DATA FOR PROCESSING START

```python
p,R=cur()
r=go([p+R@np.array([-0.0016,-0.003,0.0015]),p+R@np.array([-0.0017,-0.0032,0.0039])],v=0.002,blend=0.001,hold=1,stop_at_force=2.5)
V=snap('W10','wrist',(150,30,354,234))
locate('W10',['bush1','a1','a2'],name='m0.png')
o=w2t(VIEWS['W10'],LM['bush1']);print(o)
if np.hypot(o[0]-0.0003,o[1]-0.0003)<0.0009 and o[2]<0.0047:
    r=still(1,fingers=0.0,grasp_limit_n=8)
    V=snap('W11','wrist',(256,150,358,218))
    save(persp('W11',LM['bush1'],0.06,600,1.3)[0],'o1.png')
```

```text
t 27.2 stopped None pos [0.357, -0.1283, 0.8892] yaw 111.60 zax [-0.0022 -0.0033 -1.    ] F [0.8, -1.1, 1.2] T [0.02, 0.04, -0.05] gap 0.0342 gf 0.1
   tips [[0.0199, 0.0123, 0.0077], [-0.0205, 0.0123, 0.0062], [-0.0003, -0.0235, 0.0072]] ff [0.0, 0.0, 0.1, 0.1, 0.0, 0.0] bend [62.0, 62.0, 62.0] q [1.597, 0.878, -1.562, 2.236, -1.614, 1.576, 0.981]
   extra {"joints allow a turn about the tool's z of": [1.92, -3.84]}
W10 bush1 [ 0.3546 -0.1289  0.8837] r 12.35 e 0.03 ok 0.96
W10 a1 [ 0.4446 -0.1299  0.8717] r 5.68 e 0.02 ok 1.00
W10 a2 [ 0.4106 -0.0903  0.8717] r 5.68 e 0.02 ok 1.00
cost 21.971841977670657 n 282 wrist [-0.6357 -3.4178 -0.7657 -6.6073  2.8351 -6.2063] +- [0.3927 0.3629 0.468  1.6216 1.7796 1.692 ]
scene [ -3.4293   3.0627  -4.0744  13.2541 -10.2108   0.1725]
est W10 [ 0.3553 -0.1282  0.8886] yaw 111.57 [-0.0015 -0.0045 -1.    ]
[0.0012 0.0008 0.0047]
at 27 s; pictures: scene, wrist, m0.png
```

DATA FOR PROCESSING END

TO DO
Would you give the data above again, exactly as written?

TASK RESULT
```python
p,R=cur()
r=go([p+R@np.array([-0.0016,-0.003,0.0015]),p+R@np.array([-0.0017,-0.0032,0.0039])],v=0.002,blend=0.001,hold=1,stop_at_force=2.5)
V=snap('W10','wrist',(150,30,354,234))
locate('W10',['bush1','a1','a2'],name='m0.png')
o=w2t(VIEWS['W10'],LM['bush1']);print(o)
if np.hypot(o[0]-0.0003,o[1]-0.0003)<0.0009 and o[2]<0.0047:
    r=still(1,fingers=0.0,grasp_limit_n=8)
    V=snap('W11','wrist',(256,150,358,218))
    save(persp('W11',LM['bush1'],0.06,600,1.3)[0],'o1.png')
```

```text
t 27.2 stopped None pos [0.357, -0.1283, 0.8892] yaw 111.60 zax [-0.0022 -0.0033 -1.    ] F [0.8, -1.1, 1.2] T [0.02, 0.04, -0.05] gap 0.0342 gf 0.1
   tips [[0.0199, 0.0123, 0.0077], [-0.0205, 0.0123, 0.0062], [-0.0003, -0.0235, 0.0072]] ff [0.0, 0.0, 0.1, 0.1, 0.0, 0.0] bend [62.0, 62.0, 62.0] q [1.597, 0.878, -1.562, 2.236, -1.614, 1.576, 0.981]
   extra {"joints allow a turn about the tool's z of": [1.92, -3.84]}
W10 bush1 [ 0.3546 -0.1289  0.8837] r 12.35 e 0.03 ok 0.96
W10 a1 [ 0.4446 -0.1299  0.8717] r 5.68 e 0.02 ok 1.00
W10 a2 [ 0.4106 -0.0903  0.8717] r 5.68 e 0.02 ok 1.00
cost 21.971841977670657 n 282 wrist [-0.6357 -3.4178 -0.7657 -6.6073  2.8351 -6.2063] +- [0.3927 0.3629 0.468  1.6216 1.7796 1.692 ]
scene [ -3.4293   3.0627  -4.0744  13.2541 -10.2108   0.1725]
est W10 [ 0.3553 -0.1282  0.8886] yaw 111.57 [-0.0015 -0.0045 -1.    ]
[0.0012 0.0008 0.0047]
at 27 s; pictures: scene, wrist, m0.png
```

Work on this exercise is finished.